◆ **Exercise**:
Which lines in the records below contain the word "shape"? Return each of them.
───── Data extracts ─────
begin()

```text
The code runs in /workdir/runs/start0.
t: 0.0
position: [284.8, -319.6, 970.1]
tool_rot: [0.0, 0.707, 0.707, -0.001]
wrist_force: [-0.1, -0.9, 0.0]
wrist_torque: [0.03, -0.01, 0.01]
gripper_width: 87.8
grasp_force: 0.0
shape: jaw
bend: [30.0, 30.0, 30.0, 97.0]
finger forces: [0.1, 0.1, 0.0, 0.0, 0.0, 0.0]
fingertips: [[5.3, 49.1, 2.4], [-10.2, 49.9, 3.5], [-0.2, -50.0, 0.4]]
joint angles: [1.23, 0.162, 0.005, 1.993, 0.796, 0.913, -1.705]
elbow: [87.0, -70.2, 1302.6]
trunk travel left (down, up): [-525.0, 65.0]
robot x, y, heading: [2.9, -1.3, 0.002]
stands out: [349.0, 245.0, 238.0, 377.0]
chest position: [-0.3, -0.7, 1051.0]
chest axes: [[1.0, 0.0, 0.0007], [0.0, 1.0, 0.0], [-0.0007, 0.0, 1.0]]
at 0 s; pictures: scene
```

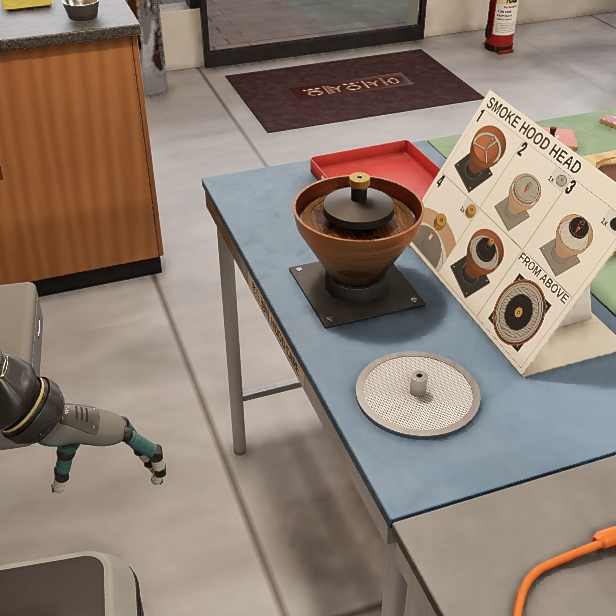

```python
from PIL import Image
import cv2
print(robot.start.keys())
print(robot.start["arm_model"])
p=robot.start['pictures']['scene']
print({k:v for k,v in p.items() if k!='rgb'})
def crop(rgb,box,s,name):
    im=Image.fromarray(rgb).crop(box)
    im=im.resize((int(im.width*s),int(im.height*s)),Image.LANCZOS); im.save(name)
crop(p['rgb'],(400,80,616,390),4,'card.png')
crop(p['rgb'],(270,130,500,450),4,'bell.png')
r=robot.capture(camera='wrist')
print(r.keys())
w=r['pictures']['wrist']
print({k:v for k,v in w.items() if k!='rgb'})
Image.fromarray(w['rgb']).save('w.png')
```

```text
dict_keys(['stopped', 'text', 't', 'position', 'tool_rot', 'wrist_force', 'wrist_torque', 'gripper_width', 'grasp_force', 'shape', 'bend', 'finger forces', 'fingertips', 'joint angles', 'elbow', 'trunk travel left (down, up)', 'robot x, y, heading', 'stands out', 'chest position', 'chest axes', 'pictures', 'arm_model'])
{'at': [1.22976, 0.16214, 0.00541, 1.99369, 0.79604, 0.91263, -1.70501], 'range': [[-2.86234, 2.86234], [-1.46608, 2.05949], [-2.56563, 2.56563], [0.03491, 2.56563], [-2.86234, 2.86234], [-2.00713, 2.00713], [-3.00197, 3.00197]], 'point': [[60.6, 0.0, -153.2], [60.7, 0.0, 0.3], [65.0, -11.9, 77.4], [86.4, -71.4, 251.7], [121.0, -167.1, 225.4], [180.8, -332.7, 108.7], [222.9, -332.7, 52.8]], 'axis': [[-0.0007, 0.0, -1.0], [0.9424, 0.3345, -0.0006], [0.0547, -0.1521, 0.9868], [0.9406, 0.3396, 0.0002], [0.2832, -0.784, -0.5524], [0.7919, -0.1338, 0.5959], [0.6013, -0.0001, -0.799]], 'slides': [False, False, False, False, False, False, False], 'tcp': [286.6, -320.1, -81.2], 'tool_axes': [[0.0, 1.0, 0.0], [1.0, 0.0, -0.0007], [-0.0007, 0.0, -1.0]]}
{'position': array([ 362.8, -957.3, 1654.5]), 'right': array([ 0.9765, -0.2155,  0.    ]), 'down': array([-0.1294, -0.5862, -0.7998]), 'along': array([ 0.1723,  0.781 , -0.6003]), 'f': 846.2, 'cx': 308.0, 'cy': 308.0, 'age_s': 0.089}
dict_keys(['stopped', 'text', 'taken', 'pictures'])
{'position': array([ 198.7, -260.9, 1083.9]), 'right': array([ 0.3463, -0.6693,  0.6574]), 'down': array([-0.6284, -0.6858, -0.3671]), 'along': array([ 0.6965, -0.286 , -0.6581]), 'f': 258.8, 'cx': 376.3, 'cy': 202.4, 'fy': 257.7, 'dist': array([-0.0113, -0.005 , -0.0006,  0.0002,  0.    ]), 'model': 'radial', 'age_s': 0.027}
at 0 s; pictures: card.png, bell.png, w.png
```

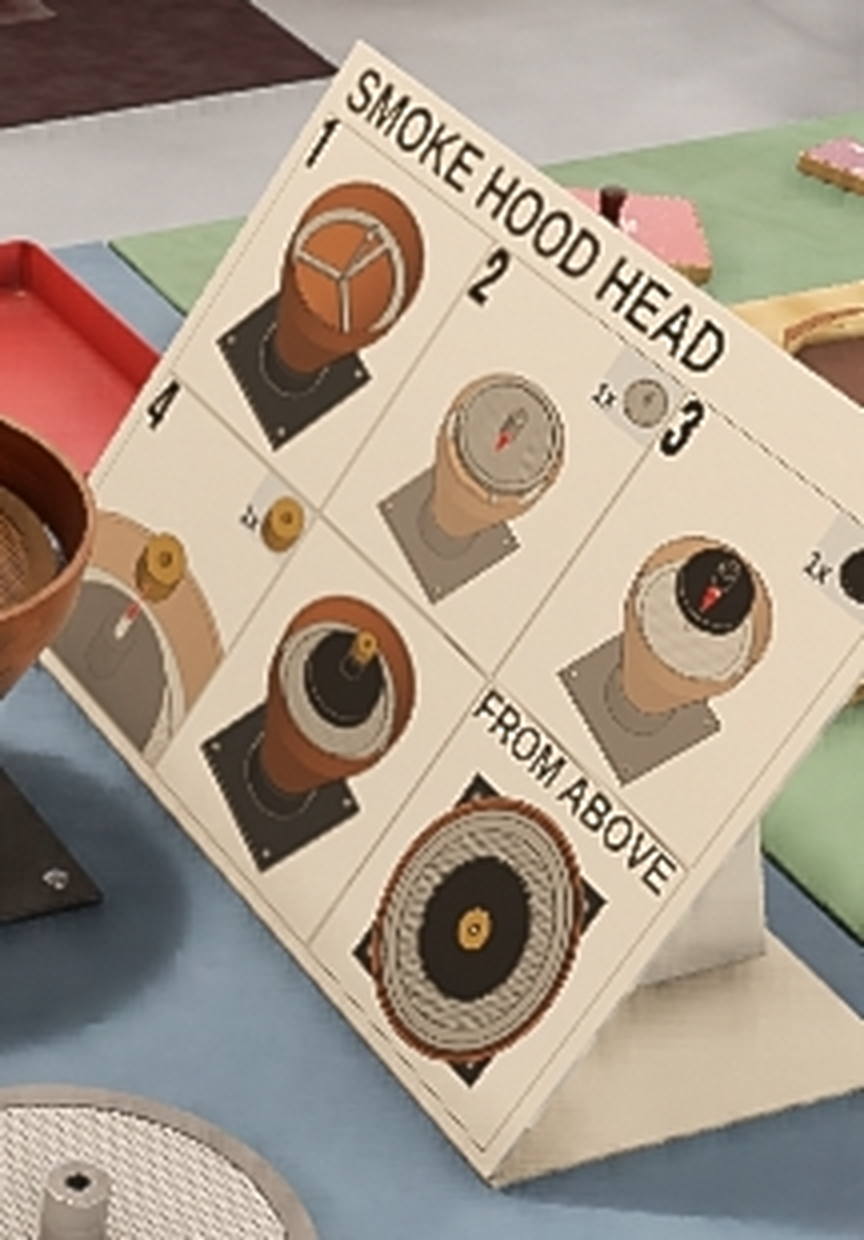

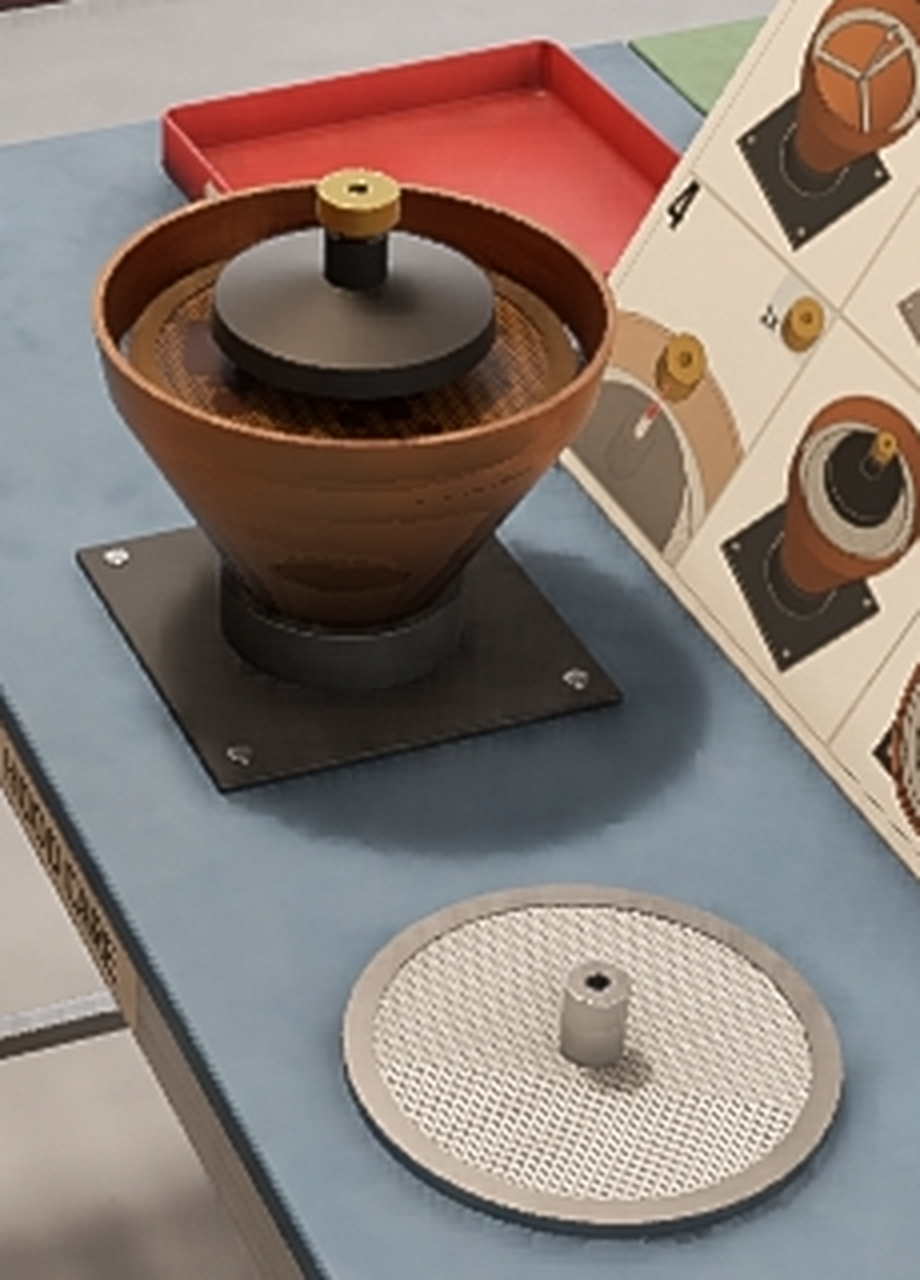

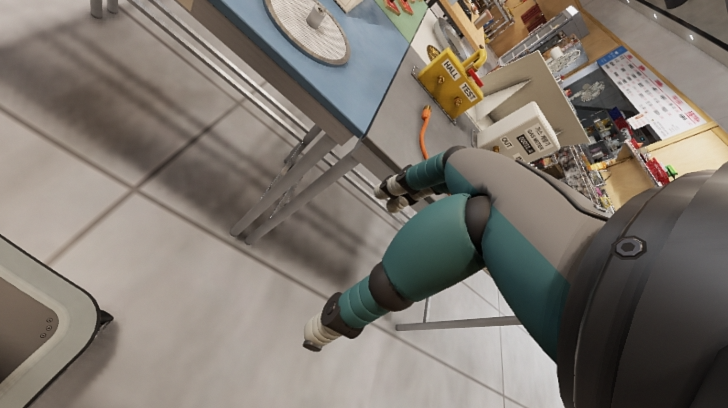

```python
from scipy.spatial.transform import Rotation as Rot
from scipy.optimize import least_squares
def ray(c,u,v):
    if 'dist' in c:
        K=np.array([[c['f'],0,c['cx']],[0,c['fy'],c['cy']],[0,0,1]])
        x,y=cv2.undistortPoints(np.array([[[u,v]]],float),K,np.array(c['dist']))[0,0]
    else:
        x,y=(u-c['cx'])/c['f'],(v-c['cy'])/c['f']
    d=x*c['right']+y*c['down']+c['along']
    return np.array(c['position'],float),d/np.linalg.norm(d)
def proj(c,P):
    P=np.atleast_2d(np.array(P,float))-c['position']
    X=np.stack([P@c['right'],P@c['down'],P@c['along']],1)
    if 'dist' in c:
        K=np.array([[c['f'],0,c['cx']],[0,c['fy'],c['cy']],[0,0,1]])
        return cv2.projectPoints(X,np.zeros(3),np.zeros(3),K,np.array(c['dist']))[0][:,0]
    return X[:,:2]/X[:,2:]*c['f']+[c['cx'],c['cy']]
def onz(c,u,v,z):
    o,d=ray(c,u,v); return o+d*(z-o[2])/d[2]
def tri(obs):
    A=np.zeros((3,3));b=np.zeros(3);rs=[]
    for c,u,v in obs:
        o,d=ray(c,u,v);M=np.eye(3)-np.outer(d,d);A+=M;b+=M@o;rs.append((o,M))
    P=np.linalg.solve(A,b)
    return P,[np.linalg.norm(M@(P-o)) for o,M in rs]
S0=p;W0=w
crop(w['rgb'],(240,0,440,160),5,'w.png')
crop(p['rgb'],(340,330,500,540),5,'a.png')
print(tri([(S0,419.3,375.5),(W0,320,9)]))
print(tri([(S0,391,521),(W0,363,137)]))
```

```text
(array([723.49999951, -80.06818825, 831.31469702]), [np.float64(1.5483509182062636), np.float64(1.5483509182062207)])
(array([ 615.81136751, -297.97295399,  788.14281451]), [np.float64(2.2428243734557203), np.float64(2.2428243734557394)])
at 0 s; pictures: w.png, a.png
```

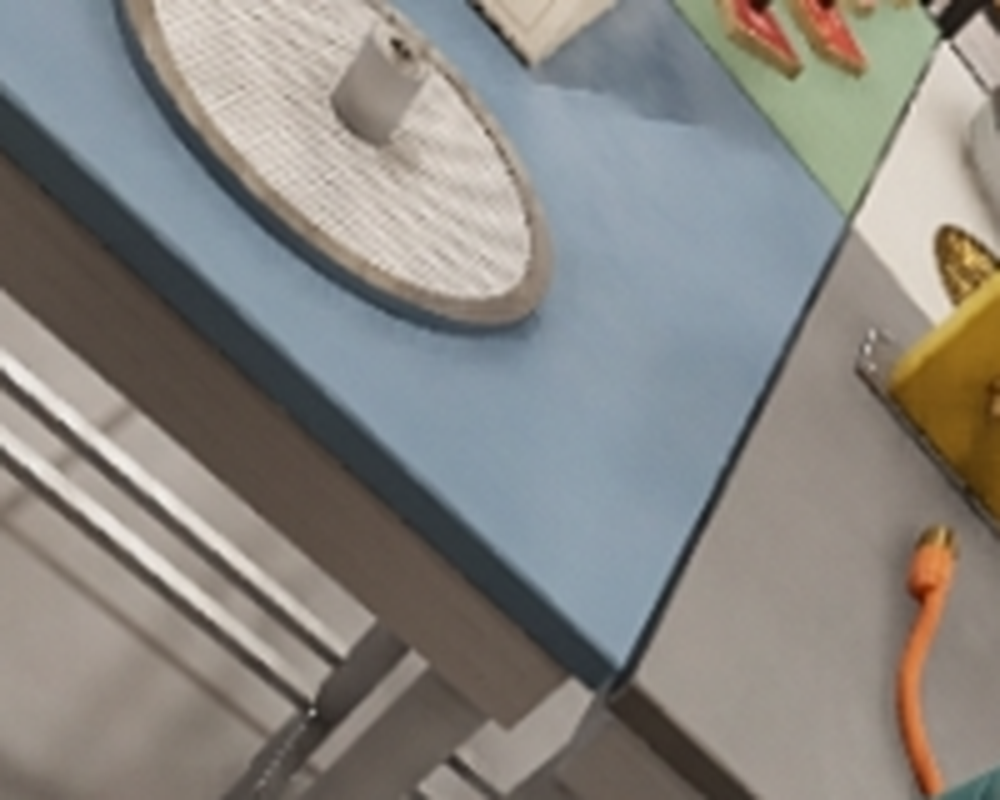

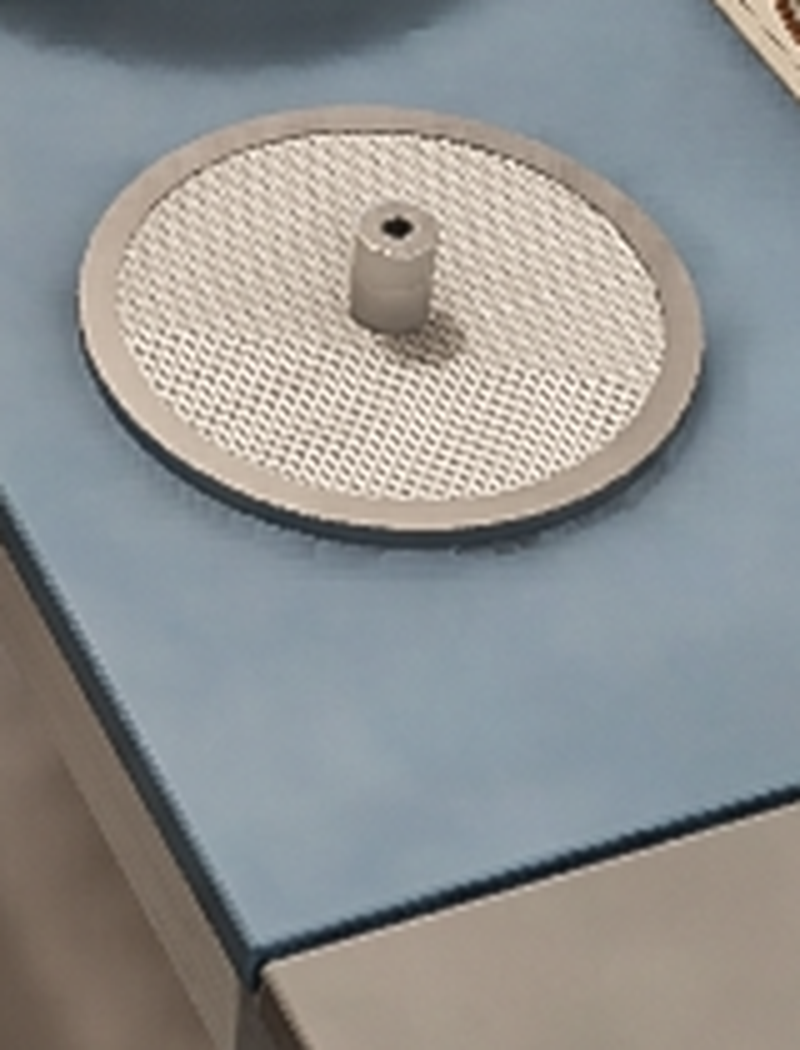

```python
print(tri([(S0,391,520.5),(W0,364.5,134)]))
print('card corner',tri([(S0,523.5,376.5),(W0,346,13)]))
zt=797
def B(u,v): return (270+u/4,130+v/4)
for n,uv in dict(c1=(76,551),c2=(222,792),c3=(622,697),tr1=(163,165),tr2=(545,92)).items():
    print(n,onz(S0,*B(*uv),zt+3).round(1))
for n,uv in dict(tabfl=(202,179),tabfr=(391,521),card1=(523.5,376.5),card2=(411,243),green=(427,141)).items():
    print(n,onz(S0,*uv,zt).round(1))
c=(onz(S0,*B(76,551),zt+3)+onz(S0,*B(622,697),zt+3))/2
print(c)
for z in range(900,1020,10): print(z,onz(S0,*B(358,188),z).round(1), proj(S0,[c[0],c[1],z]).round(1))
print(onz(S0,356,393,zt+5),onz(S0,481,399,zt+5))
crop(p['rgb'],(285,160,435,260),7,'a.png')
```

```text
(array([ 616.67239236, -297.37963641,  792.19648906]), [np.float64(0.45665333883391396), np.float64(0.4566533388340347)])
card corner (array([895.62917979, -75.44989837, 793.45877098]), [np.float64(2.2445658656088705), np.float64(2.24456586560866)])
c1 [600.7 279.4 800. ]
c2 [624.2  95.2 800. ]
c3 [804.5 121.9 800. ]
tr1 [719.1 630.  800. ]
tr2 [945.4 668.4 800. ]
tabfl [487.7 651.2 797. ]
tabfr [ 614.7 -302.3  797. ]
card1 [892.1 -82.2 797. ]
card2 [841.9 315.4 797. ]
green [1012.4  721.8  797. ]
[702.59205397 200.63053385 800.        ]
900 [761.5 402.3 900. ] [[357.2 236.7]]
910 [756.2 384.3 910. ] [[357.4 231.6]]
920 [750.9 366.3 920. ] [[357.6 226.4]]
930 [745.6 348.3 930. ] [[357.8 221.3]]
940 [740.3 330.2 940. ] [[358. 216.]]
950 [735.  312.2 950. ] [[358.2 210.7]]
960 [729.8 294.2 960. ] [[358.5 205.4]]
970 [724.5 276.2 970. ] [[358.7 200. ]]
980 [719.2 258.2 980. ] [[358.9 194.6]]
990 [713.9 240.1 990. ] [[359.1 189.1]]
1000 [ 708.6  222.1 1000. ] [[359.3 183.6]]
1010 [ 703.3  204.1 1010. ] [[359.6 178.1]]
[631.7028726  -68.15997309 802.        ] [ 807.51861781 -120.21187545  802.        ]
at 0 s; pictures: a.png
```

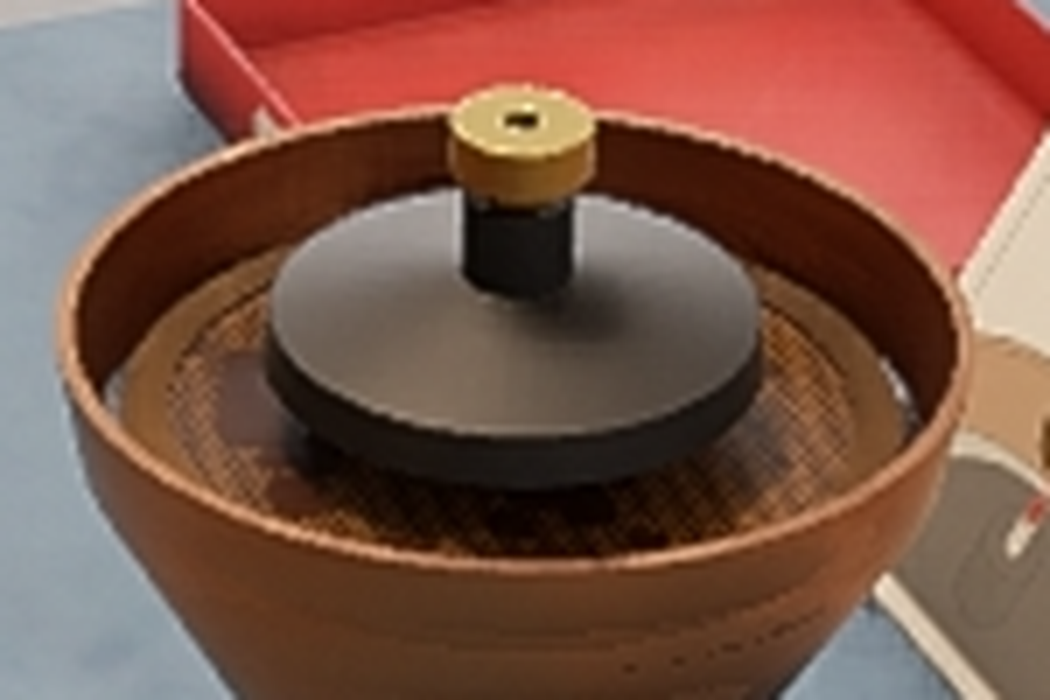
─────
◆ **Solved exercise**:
shape: jaw
dict_keys(['stopped', 'text', 't', 'position', 'tool_rot', 'wrist_force', 'wrist_torque', 'gripper_width', 'grasp_force', 'shape', 'bend', 'finger forces', 'fingertips', 'joint angles', 'elbow', 'trunk travel left (down, up)', 'robot x, y, heading', 'stands out', 'chest position', 'chest axes', 'pictures', 'arm_model'])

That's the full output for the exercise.